Comme si elle sentait que je bouge, elle ouvre lentement les yeux.
– Bonjour.
Sa voix est encore cassée par le sommeil.
– Bonjour.
Elle regarde autour d’elle.
Puis moi.
Un sourire apparaît.
– On a vraiment fait ça.
– Apparemment.
Elle cache quelques secondes son visage contre mon épaule.
– C’est quand même complètement fou.
– Un peu.
– On était en réunion de chantier hier.
– Tu me demandais un détail de doublage.
Elle relève immédiatement la tête.
– Si tu reparles encore une fois de doublage, je pars.
– Ça tombe bien, ta chambre est à cinquante centimètres.
Elle m’écrase l’oreiller sur le visage.
Je ris.
Elle aussi.
Puis elle devient plus sérieuse.
– Tu regrettes ?
La question tombe simplement.
Je la regarde.
– Non.
Elle soutient mon regard.
Puis secoue doucement la tête.
– Moi non plus.
Elle vient m’embrasser.
Et ce baiser n’a rien à voir avec ceux de la nuit.
Il est lent.
Doux.
Nos corps sont encore chauds sous les draps.

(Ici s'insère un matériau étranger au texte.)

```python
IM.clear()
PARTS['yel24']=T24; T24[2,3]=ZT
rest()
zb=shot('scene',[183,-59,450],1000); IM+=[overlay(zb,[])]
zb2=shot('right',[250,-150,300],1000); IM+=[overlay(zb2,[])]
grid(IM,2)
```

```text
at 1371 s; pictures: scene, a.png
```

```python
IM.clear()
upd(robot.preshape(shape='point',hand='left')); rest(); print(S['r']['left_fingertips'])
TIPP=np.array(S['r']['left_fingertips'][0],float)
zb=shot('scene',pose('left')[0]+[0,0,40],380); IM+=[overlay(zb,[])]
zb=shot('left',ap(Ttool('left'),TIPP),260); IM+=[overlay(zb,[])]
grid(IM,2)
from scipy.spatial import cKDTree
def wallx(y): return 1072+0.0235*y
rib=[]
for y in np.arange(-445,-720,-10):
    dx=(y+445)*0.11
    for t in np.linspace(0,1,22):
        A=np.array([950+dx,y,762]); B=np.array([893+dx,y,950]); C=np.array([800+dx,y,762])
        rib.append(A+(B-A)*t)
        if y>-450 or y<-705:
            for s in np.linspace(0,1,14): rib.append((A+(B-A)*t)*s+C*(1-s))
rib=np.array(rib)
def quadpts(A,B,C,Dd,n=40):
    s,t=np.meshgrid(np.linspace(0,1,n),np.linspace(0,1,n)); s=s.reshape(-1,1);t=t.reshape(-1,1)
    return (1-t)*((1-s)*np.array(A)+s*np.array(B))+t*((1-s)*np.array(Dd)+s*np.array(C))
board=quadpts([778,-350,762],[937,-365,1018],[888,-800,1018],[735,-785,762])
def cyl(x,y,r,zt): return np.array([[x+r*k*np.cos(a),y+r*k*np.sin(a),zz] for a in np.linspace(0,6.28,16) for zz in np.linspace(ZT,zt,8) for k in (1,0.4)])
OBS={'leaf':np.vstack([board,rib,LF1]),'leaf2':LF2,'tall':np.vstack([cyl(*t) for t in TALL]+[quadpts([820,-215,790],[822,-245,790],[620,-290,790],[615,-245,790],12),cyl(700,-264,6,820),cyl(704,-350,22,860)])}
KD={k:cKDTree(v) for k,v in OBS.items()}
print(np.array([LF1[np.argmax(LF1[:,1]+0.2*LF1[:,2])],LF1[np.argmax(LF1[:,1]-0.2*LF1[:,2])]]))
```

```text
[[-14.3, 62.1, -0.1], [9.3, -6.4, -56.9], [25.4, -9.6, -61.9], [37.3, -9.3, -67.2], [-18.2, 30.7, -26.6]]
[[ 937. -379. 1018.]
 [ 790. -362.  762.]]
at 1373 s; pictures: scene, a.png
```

Ses cheveux sont en bataille.
Elle a cette voix du réveil et les yeux encore à moitié fermés.
Aucune urgence.
C’est peut-être celui-là qui me trouble le plus.
Elle finit par se lever et récupère ses affaires un peu partout dans la chambre.
Un vêtement près du lit.
Un autre contre le fauteuil.
Elle s’habille tranquillement.
Je la regarde.
– Quoi ?
– Rien.
– Tu me regardes encore.
– Oui.
Elle sourit.
– Maintenant, t’assumes.
– J’ai eu quelques heures pour m’entraîner.
Elle secoue la tête.
Une fois prête, elle prend son téléphone.
Puis va vers la porte.
Sa main reste sur la poignée.
– Bon…
– Bon.
Elle hésite.
Puis revient soudain vers moi.
M’embrasse une dernière fois.
Longuement.
Pose sa main contre ma joue.
– Bonne route, monsieur l’acousticien.
– Bonne journée, madame l’architecte.
Elle lève les yeux au ciel.
– Assistante.
– Je sais.
– Connard.
Elle sourit en disant ça.
Puis ouvre la porte.
Juste avant de sortir, elle regarde le mur séparant nos deux chambres.
Puis moi.
– Au fait…
– Oui ?
– Je crois qu’elle est plutôt bonne.
– Quoi ?
Elle désigne la cloison.
– Personne n’est venu se plaindre.
Je ris.
Elle disparaît dans la chambre voisine.
Une heure plus tard, mon sac est dans le coffre.
Le soleil commence à monter.
Je reprends l’autoroute comme après n’importe quel déplacement professionnel.
Le chantier est toujours en retard.
Le compte rendu doit toujours être rédigé.
Et lundi, quelqu’un me demandera probablement encore pourquoi il est indispensable de désolidariser ce foutu plafond.
Rien n’a vraiment changé.
À un détail près.
Pendant plusieurs kilomètres, je souris tout seul en repensant à cette réunion où une belle brune avait soutenu mon regard une seconde de trop.
Puis à une porte d’hôtel qui s’était ouverte à 23 h 47.
Finalement, certains écarts de chantier ne méritent vraiment pas de réserve.